タイ・チョンブリ県の39歳女性がFacebookの「質入れ」ページにMitsubishi Pajeroを10万バーツで預けた翌日、GPSでパトゥムタニ県ラムルーカ郡の自動車解体工場に車両が運び込まれているのを発見、車体は既に解体され個人物品の残骸だけが残っていたという衝撃の詐欺事件が2026年5月15日に表面化した。Facebookページ「Easy Money Leasing」とプリチャ氏なる人物が窓口で、契約は5月10日にチョンブリの寮で行われた。SNS拡散後、被害者は警察に通報、社会への注意喚起のため経緯を公表している。
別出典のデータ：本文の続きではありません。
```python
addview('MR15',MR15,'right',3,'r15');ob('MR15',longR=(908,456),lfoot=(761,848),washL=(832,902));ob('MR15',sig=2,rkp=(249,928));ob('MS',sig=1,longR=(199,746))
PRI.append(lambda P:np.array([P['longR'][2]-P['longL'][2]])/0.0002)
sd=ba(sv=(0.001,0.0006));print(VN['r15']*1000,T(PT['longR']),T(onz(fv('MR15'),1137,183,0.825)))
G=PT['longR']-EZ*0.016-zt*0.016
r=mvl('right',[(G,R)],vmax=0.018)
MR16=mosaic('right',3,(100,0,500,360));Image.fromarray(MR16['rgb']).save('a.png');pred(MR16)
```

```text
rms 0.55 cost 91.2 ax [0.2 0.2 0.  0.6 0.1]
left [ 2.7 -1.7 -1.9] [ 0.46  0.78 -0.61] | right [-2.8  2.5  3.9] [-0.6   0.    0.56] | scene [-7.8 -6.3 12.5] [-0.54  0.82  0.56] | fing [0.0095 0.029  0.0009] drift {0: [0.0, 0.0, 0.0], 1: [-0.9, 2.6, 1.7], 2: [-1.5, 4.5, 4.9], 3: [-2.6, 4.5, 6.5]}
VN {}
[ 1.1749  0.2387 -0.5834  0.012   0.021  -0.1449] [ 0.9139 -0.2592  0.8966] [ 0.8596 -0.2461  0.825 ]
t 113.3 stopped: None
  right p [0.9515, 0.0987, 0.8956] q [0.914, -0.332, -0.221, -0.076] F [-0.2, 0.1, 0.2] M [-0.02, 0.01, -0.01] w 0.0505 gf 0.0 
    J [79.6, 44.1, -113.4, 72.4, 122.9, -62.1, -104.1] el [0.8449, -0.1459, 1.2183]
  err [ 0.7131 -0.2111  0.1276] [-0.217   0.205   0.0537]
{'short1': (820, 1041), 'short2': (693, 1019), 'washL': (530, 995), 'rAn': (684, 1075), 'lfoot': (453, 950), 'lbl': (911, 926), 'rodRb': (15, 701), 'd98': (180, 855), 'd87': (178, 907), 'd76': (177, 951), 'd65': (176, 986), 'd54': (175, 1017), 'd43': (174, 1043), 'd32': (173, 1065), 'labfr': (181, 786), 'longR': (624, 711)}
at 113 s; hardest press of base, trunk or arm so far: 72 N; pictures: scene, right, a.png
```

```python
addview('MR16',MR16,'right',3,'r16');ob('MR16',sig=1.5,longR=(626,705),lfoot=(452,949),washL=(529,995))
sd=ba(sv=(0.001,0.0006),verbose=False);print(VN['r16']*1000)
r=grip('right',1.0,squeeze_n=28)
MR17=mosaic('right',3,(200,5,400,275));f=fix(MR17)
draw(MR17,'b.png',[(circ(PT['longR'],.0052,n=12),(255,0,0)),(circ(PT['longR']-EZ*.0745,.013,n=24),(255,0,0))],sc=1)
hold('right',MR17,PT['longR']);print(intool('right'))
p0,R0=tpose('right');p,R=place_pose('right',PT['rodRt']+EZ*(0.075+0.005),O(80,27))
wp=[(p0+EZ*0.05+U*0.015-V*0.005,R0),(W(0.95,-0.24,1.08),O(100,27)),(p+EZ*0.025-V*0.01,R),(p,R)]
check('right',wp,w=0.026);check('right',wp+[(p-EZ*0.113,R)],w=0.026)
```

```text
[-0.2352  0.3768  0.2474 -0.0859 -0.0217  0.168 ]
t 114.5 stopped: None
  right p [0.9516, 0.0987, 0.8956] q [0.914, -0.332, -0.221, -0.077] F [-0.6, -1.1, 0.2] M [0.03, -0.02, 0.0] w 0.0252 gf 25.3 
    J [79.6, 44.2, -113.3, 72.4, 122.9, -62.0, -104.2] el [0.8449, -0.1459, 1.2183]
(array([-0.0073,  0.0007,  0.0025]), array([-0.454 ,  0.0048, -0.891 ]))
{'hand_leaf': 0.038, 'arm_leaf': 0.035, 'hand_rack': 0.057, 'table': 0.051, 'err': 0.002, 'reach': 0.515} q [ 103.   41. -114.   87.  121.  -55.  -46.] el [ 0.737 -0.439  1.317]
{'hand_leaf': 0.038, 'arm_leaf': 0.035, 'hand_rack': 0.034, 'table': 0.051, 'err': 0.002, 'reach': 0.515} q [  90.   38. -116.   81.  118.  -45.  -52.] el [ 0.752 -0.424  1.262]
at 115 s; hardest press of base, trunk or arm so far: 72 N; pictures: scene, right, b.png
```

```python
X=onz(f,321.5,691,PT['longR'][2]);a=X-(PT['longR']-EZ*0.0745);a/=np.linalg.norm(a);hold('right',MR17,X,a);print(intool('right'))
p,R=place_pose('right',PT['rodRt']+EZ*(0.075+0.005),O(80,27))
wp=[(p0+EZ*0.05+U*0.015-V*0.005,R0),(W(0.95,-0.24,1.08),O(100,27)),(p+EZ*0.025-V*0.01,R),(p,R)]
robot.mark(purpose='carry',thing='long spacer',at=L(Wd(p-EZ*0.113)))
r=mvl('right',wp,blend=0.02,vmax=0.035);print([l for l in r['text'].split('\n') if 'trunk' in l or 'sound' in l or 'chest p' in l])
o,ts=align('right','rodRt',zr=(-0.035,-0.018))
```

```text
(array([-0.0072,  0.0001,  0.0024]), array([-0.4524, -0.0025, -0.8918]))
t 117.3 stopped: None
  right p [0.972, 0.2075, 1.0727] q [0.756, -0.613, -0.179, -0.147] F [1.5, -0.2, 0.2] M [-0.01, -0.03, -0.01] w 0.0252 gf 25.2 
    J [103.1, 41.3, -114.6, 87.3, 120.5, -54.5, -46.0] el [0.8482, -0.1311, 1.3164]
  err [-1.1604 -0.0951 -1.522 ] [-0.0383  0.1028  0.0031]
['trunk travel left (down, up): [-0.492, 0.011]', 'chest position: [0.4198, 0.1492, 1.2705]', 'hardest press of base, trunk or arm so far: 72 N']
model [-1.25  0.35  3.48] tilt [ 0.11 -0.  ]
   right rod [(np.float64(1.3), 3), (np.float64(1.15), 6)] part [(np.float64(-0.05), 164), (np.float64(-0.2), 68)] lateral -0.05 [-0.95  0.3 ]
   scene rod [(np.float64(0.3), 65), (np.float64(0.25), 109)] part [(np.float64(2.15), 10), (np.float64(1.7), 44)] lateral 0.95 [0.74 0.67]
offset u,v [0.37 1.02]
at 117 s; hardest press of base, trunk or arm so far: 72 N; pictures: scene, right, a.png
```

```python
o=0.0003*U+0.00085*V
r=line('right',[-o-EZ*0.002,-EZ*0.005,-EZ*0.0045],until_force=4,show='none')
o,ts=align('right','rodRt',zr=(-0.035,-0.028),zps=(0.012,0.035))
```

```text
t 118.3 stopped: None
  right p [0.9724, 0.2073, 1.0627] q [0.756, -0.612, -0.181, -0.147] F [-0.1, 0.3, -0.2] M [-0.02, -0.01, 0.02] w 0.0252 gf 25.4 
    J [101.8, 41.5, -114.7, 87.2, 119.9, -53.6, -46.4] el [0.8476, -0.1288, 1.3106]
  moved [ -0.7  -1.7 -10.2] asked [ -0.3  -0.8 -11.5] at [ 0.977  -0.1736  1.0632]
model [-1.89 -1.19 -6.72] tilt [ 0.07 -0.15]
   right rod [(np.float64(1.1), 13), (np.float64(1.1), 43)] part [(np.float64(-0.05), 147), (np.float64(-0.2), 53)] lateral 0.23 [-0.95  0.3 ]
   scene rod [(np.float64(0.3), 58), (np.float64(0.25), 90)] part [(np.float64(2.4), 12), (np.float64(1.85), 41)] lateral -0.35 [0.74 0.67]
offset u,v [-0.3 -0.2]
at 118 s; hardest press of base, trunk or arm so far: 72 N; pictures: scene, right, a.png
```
5/10にFacebook経由でPajeroを10万B質入れ
被害者のスパポーン・ヌンクラン氏(39歳、パナンス・ニコム郡の会社員)は、急にお金が必要になりFacebookページ「Easy Money Leasing」と接触した。質に入れたのはMitsubishi Pajeroスポーツの黒(ナンバープレート ゴーヨー 7648 チョンブリ)。質額は10万バーツ(約46万円)で、5月10日にチョンブリ市内の寮でプリチャ氏(姓不明)と契約を結び、車を引き渡した。「Easy Money Leasing」は一見、合法的な質入れ事業者を装っていたが、実態は車両盗難の隠れ蓑だった可能性が高い。
翌日5/11にGPSで位置確認、車はチョンブリ外へ
被害者はPajeroに装着していたGPS追跡装置の存在を業者に告げていなかった。5月11日(質入れ翌日)にGPSの位置を確認したところ、車はチョンブリを離れて移動していた。追跡を続けると、車はパトゥムタニ県ラムルーカ郡(バンコク北の隣接エリア)の自動車解体工場に運び込まれていた。被害者は即座に警察と工場へ駆けつけたが、すでに車本体は解体されており、車両ナンバープレート・個人物品の残骸だけが工場内に散乱していた状況だった。
工場主「賃借人を知らない」と否認
ラムルーカの解体工場の所有者は、現場に到着した警察と被害者に対し「工場を借りていた人物のことは知らない」と全面否認。賃借契約書も提出できず、人物の特定が困難な状況。タイの自動車解体工場は、登録制度の不徹底が長年問題視されており、車両窃盗品の解体・パーツ販売の拠点になっているケースがある。今回の事件もそうしたグレー業界の構造が背景にある。
Facebook質入れページの危険性
タイではFacebookの「個人質入れページ」が数多く存在し、銀行や正規金融機関では融資を受けにくい層が車両・バイク・金銭価値のあるものを質に入れる際に利用している。しかし無認可業者が多く、契約後に車両を売却・解体されるトラブルが頻発している。「Easy Money Leasing」のようなページは、低い質金額で釣って車両を奪う詐欺の入口となるケースが指摘されている。タイ消費者保護局(SCB)は質入れに関する正規金融機関の利用を呼びかけているが、急ぎでお金が必要な貧困層には届きにくい現実がある。
関連背景
タイ在住の日本人駐在員は通常、銀行・金融会社の正規ローン・リース契約を使うので、Facebookの質入れページに引っかかるリスクは低い。ただし、家政婦・運転手・タイ人スタッフが急にお金が必要になった際にこうしたページを使うリスクがある。社内で(あるいは個人的に)相談に応じる際は、正規金融機関の利用を勧めるのが現実的だ。また、所有する車両にはGPS追跡装置を必ず装着し、定期的に位置情報を確認する習慣を持つと、万が一の盗難でも迅速対応が可能になる。タイの自動車盗難率はASEAN圏内で高く、特にバンコク・チョンブリ・パトゥムタニのライン上で発生する事件が多い。